According to Bohlund, “what could emerge as an acceptable compromise for all parties is a conversion of some of the CDB debt into equity or other assets” – by using part of the debt for a minority stake in state-owned oil producer Sanangol.

Besides the deal with China Exim Bank, Bohlund said negotiations with CDB and ICBC were at an advanced stage.

A debt restructuring deal from China, Angola’s largest lender, was reportedly a precondition of IMF approval for any further funds for the country – an approach the institution has used before, when it suspended the release of money to Congo-Brazzaville until it had restructured its loans with Beijing. Zambia has been in the same situation.

On July 30, the IMF board put its meeting for a third review of Angola’s progress under the Extended Fund Facility on hold, preferring to wait until Luanda had secured a debt restructure with China. Concerns had been raised that IMF money would be used to repay Chinese lenders.

On August 31, members of the Paris Club, made up of the major creditor nations, approved debt relief to Angola, allowing it to defer US$310 million in debt-service payments due from May 1 to December 31, 2020.

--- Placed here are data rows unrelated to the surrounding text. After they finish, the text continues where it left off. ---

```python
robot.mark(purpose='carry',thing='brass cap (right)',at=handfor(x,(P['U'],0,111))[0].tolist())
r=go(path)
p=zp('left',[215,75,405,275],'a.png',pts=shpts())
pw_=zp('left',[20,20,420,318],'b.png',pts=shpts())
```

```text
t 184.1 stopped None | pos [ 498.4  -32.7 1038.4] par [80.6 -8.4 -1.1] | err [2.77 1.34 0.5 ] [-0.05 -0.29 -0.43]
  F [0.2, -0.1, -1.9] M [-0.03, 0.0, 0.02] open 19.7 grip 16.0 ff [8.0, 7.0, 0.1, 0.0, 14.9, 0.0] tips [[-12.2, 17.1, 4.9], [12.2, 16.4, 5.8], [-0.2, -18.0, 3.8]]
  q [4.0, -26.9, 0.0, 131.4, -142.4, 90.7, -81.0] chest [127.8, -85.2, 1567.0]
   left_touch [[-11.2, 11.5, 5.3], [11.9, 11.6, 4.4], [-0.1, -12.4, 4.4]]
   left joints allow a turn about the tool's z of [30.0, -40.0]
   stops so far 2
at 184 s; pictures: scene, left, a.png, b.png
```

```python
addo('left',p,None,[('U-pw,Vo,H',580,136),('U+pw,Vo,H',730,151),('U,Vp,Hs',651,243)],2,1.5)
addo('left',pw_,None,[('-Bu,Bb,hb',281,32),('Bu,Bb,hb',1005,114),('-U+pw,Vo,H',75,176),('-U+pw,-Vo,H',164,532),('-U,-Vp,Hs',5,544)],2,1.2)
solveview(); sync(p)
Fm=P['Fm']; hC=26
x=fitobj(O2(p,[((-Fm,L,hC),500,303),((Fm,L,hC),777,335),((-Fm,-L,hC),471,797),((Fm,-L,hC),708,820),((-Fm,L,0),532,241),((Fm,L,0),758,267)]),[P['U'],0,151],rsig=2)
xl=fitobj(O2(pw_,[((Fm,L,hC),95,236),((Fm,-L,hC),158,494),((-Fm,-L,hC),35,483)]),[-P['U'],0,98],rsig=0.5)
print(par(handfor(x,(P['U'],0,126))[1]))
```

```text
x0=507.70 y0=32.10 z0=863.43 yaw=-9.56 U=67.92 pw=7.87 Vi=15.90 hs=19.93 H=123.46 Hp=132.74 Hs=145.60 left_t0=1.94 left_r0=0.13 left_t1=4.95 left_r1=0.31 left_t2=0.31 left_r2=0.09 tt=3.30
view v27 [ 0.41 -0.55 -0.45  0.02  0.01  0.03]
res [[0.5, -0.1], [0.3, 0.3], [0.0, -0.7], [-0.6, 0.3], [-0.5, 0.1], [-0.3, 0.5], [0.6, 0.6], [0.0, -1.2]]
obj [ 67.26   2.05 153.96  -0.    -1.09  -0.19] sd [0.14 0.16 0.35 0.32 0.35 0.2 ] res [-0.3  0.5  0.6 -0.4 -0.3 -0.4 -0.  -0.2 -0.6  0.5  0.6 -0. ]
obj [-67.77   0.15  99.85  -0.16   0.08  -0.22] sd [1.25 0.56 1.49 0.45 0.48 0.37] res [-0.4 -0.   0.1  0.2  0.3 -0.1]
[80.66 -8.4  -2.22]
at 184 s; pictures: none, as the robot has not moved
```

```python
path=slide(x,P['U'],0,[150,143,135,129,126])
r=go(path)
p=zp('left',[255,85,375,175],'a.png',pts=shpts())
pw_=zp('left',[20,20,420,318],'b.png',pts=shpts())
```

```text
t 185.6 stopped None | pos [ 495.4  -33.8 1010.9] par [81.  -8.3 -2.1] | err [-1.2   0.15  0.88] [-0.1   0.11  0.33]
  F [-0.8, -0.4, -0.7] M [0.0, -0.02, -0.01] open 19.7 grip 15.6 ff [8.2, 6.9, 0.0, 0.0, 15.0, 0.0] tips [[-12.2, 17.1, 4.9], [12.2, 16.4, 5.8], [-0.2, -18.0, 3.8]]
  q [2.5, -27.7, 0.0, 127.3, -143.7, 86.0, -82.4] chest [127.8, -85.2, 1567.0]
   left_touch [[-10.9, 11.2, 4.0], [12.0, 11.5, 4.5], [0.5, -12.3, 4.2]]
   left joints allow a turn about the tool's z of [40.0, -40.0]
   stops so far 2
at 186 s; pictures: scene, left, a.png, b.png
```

Debt-laden Angola gets relief from creditor nations of the Paris Club

The debt restructuring negotiations with China have mostly remained secretive. Bradley Parks, executive director of AidData, a research lab at the College of William and Mary in Virginia, said China’s state-owned banks preferred to negotiate debt rescheduling agreements discreetly and bilaterally.

He said China was reluctant to publicly disclose the terms of its debt rescheduling deals because it was concerned that doing so could set off a wave of new rescheduling requests from other borrowers.

As an example, Parks outlined a recent case in which a group of IMF officials had a meeting in Beijing with China Exim Bank to discuss a potential debt rescheduling deal with an African borrower.

According to Parks, China Exim Bank told the IMF that one of its biggest concerns was the borrower’s obligations to private oil traders. Unless these companies were willing to also reschedule their loans to the borrower, an easing of repayment terms by the bank would simply see the oil traders repaid first, he said.